20 January, 2015

Photo Op

You can snap a selfie and post it to your social media site of choice, no sweat. I’m not so fortunate. Never mind that I’ve never held a phone with a color screen, I haven’t even touched a camera since my job as the prison’s visiting room photographer ended — in early 2005. To get a picture of myself, as I was asked to do around the holidays, the process is a tad more nuanced than choosing whether or not to do a duck face in my bathroom mirror. And if I want to share one, that involves an envelope, a first-class USPS stamp, and three to five business days.

I could’ve refused or ignored the request for a recent photo, I suppose, but it was really the least I could do. I decided to take the picture.

To start, I needed to buy a ticket. The canteen sells them for $1.50 apiece — little pink receipts spit out with the purchasers’ names and DOC numbers printed along the bottom. They also declare themselves NON REFUNDABLE, as though everything from the canteen isn’t sold as-is.

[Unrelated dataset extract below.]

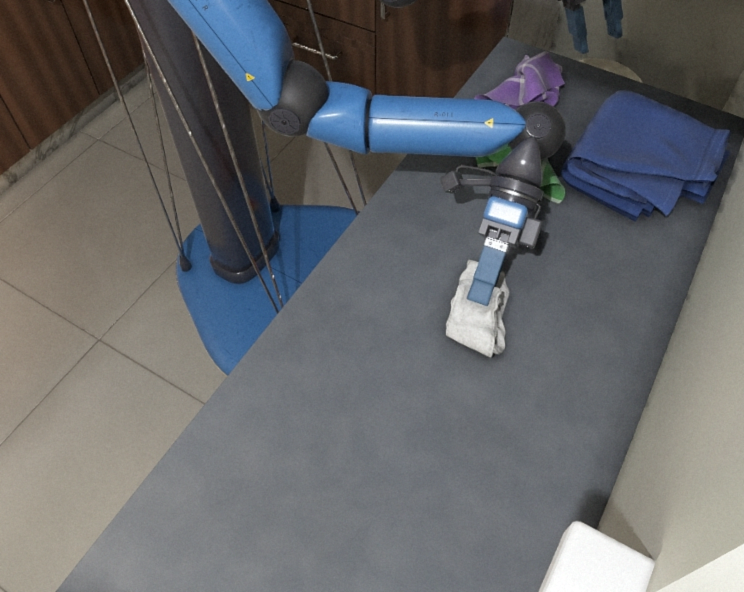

The week after entering the UPC on my canteen list, I had my picture ticket in hand. All that was left was to figure out when I could do the deed.

Photos are taken in the gym three days a week, exclusively during morning and evening recreation periods. Rec days are staggered, and my work schedule leaves few opportunities for photo sessions. The next Monday I had free looked promising, but that ended up being canceled by an institution-wide lockdown. The lockdown lasted seven days, after which I planned for a Tuesday morning. That was foiled by a surprise appointment to see the nurse at exactly the time I’d intended to be in the gym, cheesing it up. Making some copies in the library precluded anything else the week after that, and the week after that I had an important phone call to place immediately after the call to recreation went out. If it wasn’t one thing, it was another. Finally, though, the stars aligned. I crossed the yard, headed gymward, the frigid arctic wind whipping over the Midwestern plains, rosying my cheeks (I hoped) handsomely.

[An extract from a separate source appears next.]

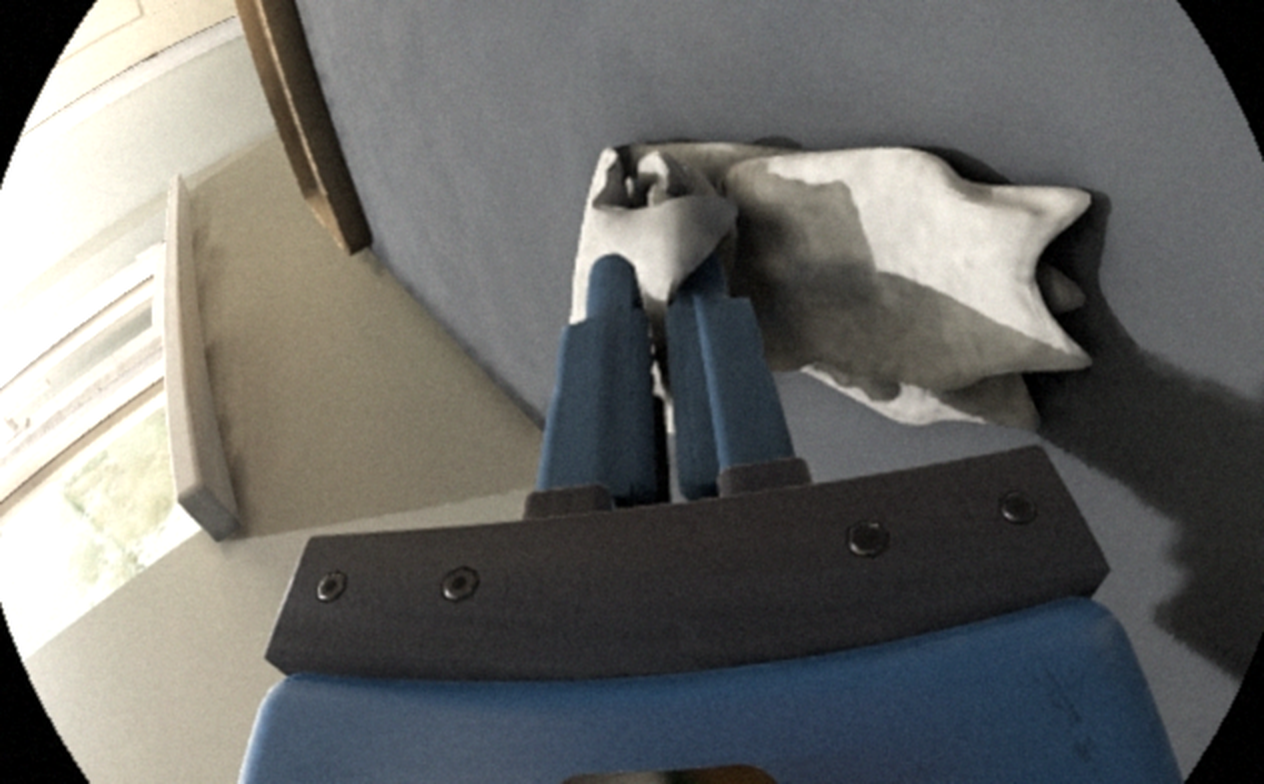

There are several reasons I avoid the gym. Noise is one. The smell — or smells — is another. Also, there’s the fact that whenever our prison writers conferences are interrupted by an urge to use the restroom, my friend Lefty follows me past the weight piles, across the basketball court, to the wall of urinals. This may sound creepy, but the fact is, the gym’s restroom is tucked away, out of view of staff or cameras, and as such is sometimes the site of hurried sexual rendezvous and beef-settling throwdowns, and Lefty’s just playing his role in the buddy system. Besides all this, I have no interest in sports or weight training. Staying out of the gym isn’t exactly a challenge for me.

The gym doors are opened for a few minutes every half hour, so I brought a book. I wandered in search of the man with the camera, his trademark red and black jacket, owned-since the days when prisoners could mail order clothes. He was playing cards on a four-top in the game room when I found him. A table tennis ball pinged against my shoe and I ponged it back to the players. The photographer pocketed my ticket and we walked to the designated wall. In years gone by, the whole institution could’ve been our studio — out on the handball courts, beside the textured tan wall of a housing unit, on the grass of the softball field, at the outdoor picnic tables — but now the administration quite literally has us with our backs to the wall. It’s the same ugly gray concrete wall every time.

“Can I hold my book, or is that against the rules?”

“Uh, no, you gotta set it down someplace.”

“Can I sit?”

“No, you have to stand.”

“I can’t crouch, even?”

“Huh-uh.”

“If I wanted to send a picture where I’m staring dead ahead into the lens, I’d just forward my mugshot from the DOC website. How about this?” I tried a couple of poses, alternately silly and serious.

The photographer was game for anything that wasn’t explicitly against the rules, but he couldn’t frame a shot to save his life. When I mentioned the rule of thirds his response was a blank stare. Not that I expected Annie Leibovitz, but I didn’t anticipate the top of my head getting lopped off in every single image, either.

Fifteen minutes, many shutter snaps, and one minor tension headache later, I had a couple of photographs of myself that weren’t too bad — or didn’t seem that way. The camera has a three-inch screen but finished prints never have quite the same values as you remember okaying. I would know for certain four days later, after the flash card went to the printer and the photos, in physical form, made their way to the gym for distribution. It felt a little like the anxiety I recall surrounding school photos. Maybe the process is less harrowing for students these days, but when I was in middle school in the early ’90s you wore your winningest smile and hoped for the best.

I’ve done all of this many times — buying the tickets, finding the time, running up against draconian rules, waiting eagerly for the final product. Somehow it’s always so anticlimactic. The expression printed on that glossy paper never resembles the person I think I am.

1 comment:

  1. >references new photo >new photo not posted

    Very Byron, the selective and secretive narrator.